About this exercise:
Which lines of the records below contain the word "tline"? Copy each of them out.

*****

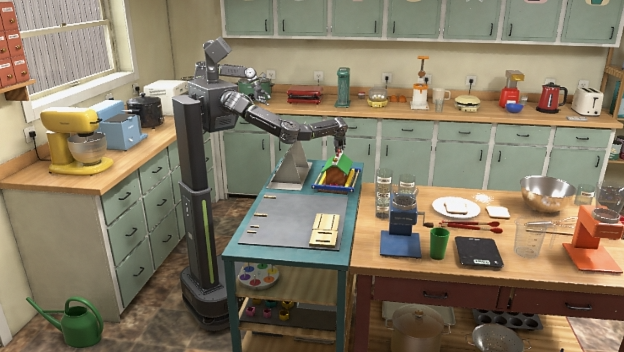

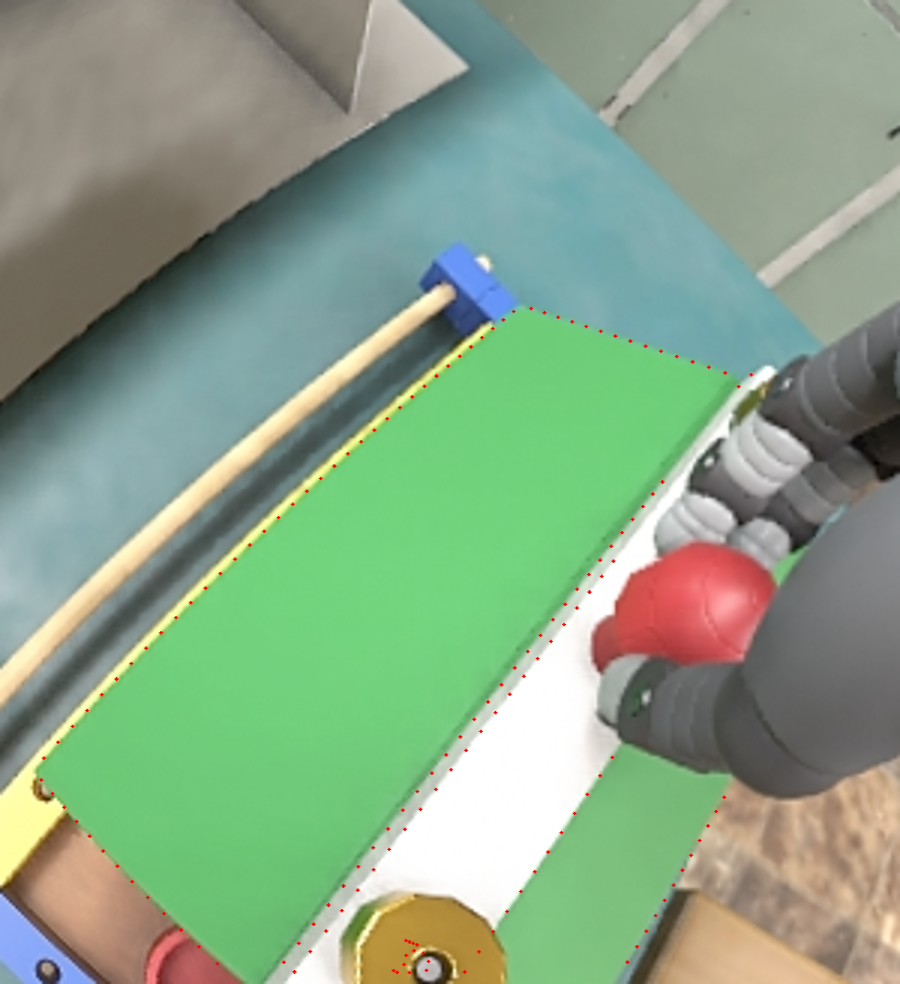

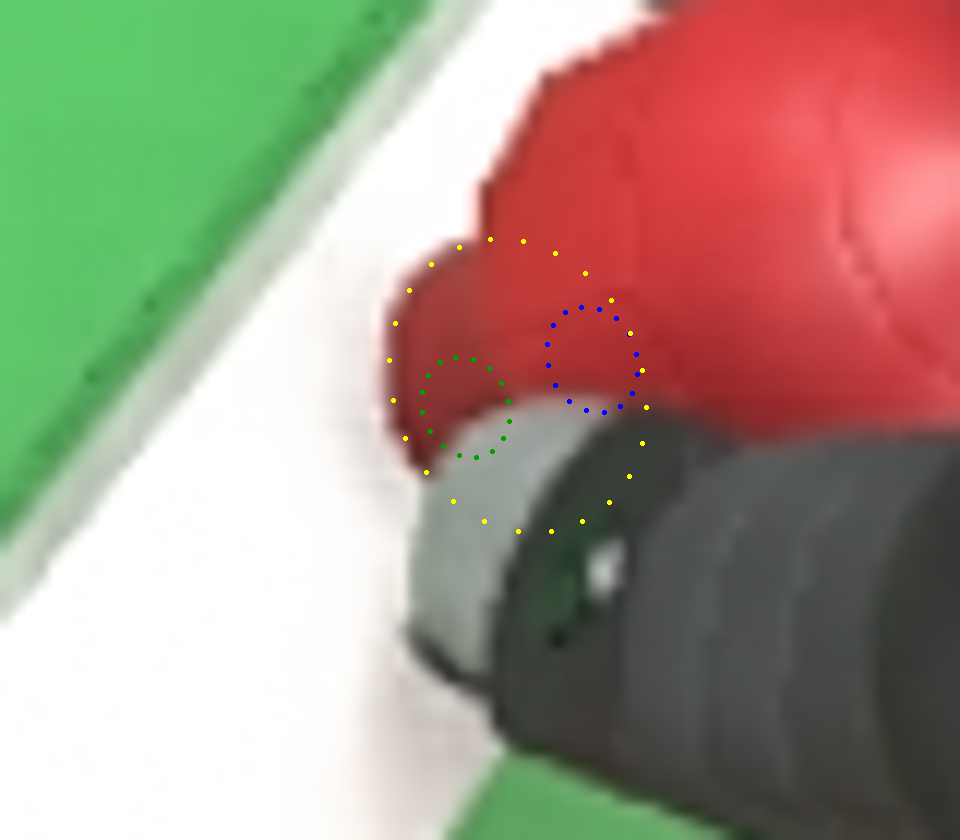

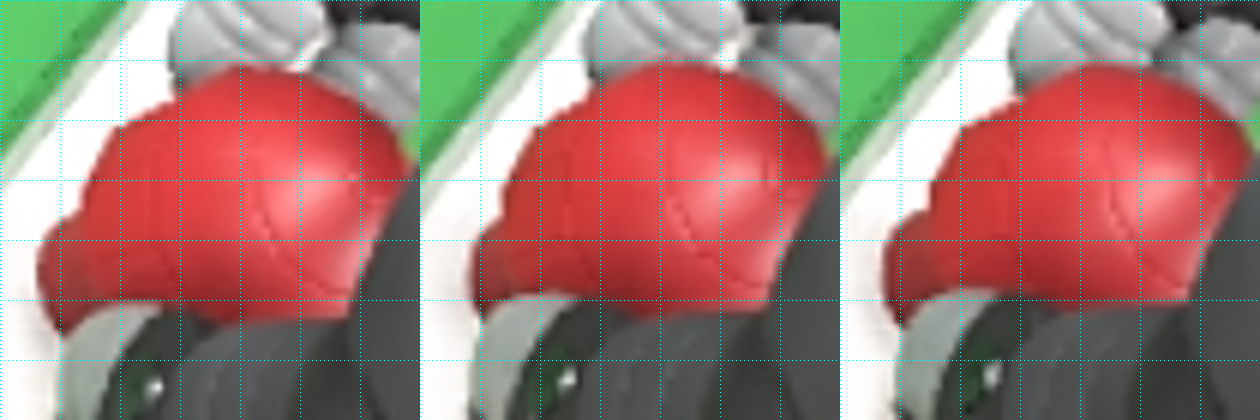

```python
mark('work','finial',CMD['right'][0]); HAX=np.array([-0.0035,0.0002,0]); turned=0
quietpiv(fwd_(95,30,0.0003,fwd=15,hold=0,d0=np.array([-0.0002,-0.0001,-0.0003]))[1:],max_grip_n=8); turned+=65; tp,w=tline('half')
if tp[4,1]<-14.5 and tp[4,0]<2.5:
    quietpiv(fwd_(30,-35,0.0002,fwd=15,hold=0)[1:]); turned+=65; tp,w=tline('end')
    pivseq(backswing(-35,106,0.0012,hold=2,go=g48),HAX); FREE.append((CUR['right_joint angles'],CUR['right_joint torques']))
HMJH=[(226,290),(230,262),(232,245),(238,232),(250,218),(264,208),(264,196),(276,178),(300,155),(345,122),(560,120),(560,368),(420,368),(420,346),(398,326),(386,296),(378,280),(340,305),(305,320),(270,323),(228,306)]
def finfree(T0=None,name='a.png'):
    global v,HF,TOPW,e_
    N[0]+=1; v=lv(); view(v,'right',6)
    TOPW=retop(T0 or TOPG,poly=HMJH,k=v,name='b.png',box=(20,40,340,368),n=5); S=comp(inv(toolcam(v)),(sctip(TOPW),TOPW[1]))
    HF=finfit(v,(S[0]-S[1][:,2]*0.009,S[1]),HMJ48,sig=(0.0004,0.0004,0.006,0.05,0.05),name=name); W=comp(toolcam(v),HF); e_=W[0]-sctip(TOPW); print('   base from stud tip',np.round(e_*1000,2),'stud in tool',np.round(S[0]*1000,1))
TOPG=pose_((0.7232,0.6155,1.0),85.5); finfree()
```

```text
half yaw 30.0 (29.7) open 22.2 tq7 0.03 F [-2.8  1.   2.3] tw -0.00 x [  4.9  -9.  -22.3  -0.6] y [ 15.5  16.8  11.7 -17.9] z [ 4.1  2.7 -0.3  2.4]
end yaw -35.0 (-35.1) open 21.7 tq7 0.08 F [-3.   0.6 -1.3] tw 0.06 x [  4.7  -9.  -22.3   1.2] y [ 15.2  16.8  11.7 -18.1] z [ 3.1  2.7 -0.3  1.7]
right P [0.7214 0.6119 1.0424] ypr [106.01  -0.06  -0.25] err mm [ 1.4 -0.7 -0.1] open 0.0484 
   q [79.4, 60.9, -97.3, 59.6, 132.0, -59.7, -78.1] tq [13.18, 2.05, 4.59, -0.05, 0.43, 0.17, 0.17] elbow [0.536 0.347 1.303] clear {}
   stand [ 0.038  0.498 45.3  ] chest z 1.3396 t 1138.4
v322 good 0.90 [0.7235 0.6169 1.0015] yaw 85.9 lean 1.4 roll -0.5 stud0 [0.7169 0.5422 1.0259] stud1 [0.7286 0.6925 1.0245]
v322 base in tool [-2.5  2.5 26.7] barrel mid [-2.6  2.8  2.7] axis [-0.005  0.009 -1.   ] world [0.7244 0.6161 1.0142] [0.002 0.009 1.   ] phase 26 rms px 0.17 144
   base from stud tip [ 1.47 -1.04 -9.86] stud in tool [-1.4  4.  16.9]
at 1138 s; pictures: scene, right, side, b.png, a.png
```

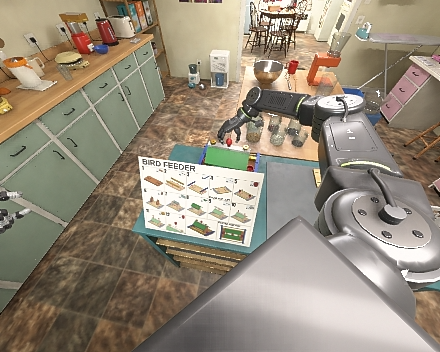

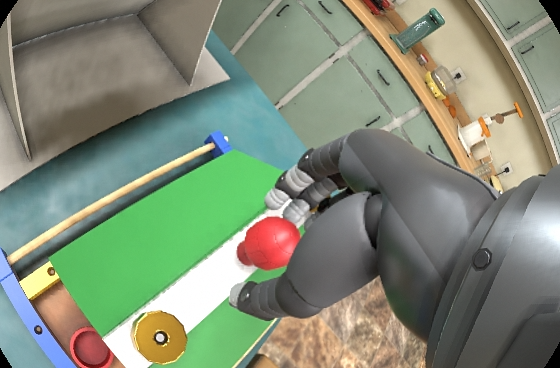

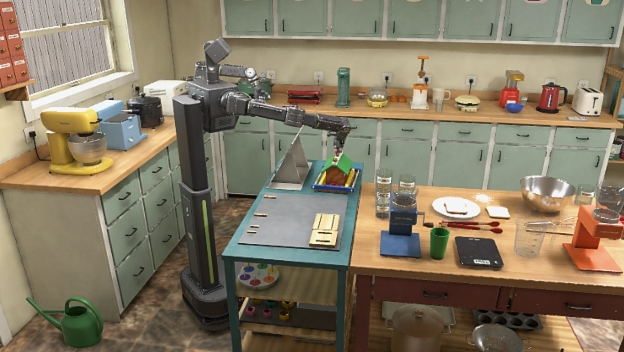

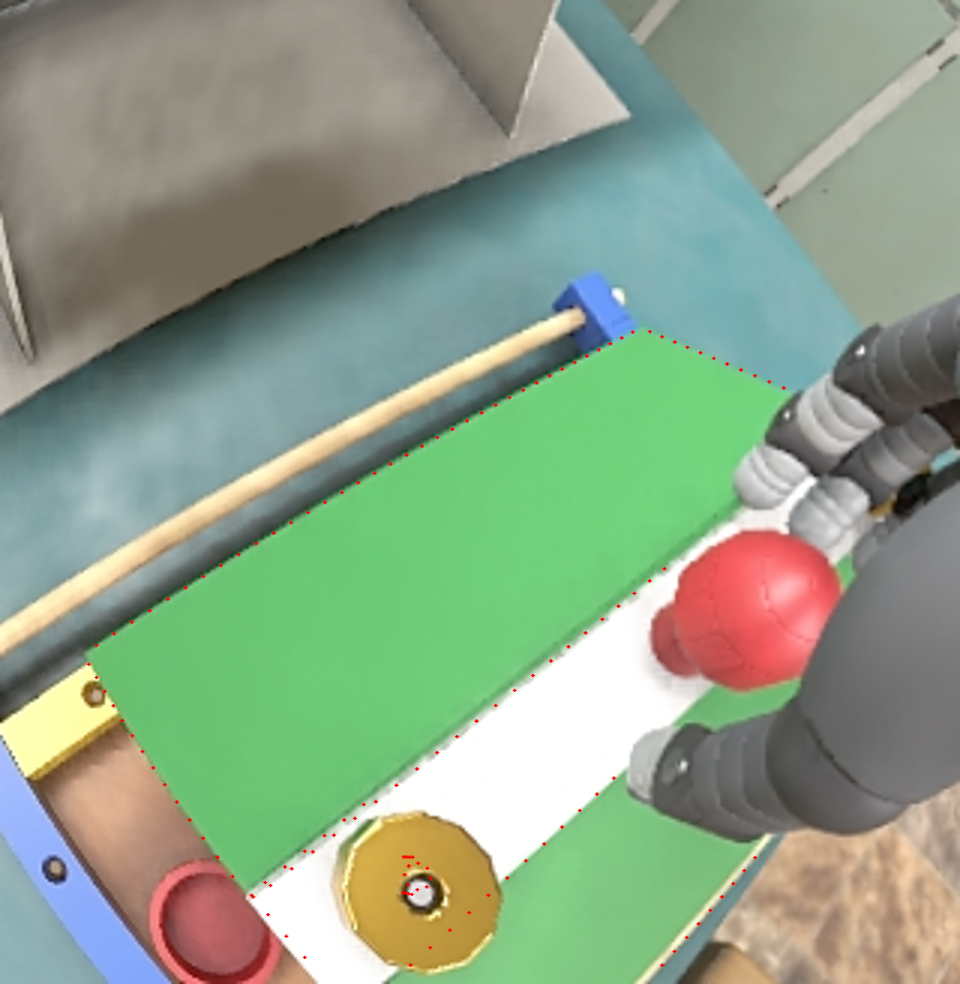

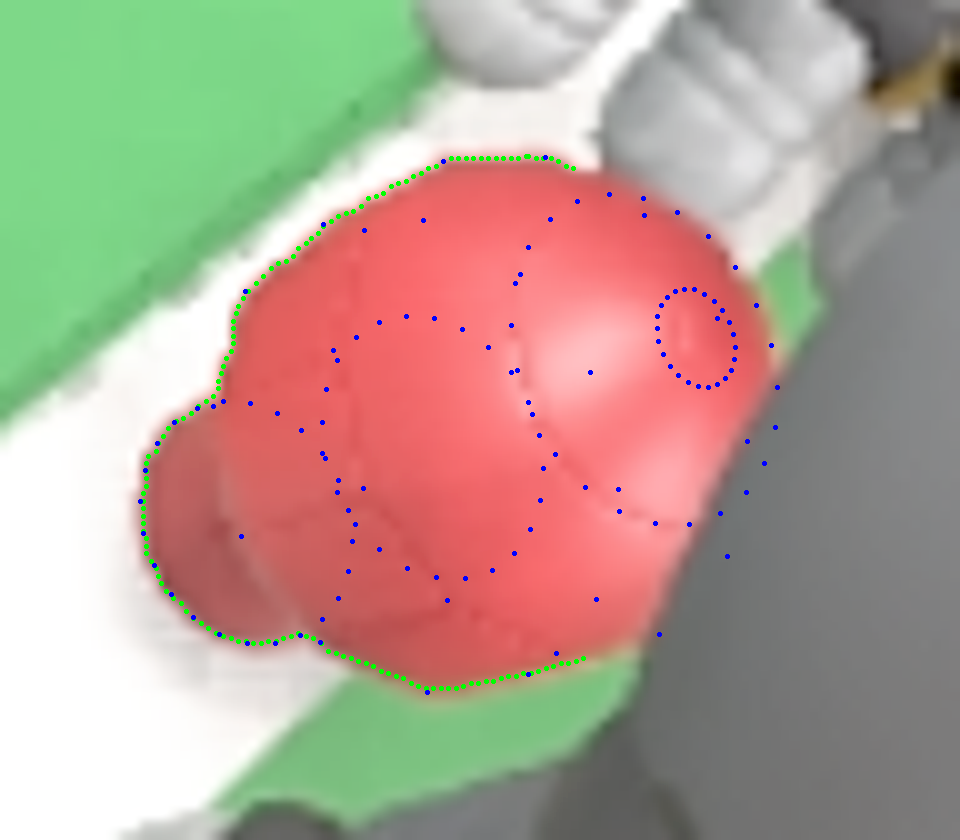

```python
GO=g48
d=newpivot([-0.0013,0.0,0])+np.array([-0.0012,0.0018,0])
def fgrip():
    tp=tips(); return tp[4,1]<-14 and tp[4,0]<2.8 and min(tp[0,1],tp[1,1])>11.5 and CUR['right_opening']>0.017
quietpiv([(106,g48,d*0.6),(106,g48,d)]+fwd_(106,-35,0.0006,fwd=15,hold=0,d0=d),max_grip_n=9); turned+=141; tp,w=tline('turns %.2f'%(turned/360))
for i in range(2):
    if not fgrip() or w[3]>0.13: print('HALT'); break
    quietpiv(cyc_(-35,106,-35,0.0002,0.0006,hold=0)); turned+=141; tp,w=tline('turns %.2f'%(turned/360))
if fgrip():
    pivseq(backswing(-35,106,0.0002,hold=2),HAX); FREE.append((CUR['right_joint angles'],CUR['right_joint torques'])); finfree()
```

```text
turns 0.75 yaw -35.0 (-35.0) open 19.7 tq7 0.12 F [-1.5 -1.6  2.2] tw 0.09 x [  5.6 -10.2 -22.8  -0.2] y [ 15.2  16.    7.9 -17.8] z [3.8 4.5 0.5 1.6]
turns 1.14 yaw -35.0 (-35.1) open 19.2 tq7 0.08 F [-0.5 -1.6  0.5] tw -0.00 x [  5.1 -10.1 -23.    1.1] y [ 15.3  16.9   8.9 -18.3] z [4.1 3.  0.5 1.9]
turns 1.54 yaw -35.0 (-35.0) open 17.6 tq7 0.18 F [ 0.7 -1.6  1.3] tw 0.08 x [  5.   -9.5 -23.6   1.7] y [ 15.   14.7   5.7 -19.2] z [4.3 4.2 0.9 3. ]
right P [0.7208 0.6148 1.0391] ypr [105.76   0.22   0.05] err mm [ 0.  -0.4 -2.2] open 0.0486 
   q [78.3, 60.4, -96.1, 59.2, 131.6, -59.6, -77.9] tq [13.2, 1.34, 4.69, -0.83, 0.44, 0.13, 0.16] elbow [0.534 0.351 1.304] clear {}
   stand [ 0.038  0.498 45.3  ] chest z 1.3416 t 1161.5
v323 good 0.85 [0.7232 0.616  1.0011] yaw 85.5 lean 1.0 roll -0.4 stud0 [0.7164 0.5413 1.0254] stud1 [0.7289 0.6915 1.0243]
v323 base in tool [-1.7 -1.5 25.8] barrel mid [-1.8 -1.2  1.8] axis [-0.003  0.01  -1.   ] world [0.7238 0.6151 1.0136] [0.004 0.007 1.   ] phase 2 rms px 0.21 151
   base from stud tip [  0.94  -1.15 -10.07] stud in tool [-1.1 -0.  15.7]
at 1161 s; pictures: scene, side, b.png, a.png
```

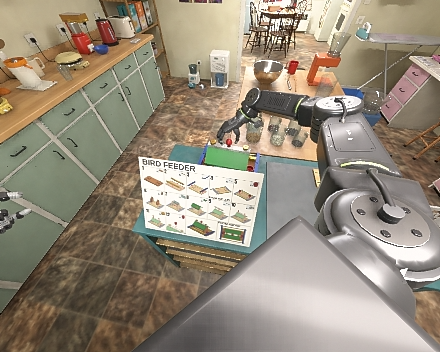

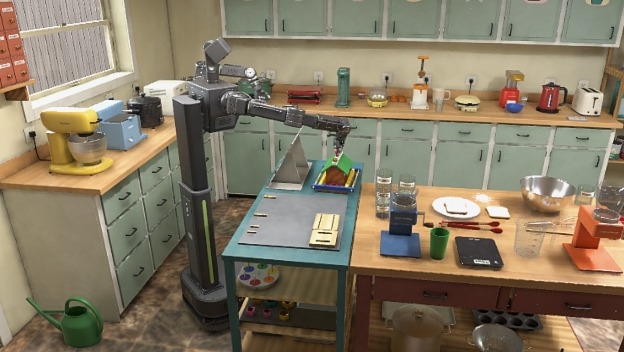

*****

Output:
quietpiv(fwd_(95,30,0.0003,fwd=15,hold=0,d0=np.array([-0.0002,-0.0001,-0.0003]))[1:],max_grip_n=8); turned+=65; tp,w=tline('half')
    quietpiv(fwd_(30,-35,0.0002,fwd=15,hold=0)[1:]); turned+=65; tp,w=tline('end')
quietpiv([(106,g48,d*0.6),(106,g48,d)]+fwd_(106,-35,0.0006,fwd=15,hold=0,d0=d),max_grip_n=9); turned+=141; tp,w=tline('turns %.2f'%(turned/360))
    quietpiv(cyc_(-35,106,-35,0.0002,0.0006,hold=0)); turned+=141; tp,w=tline('turns %.2f'%(turned/360))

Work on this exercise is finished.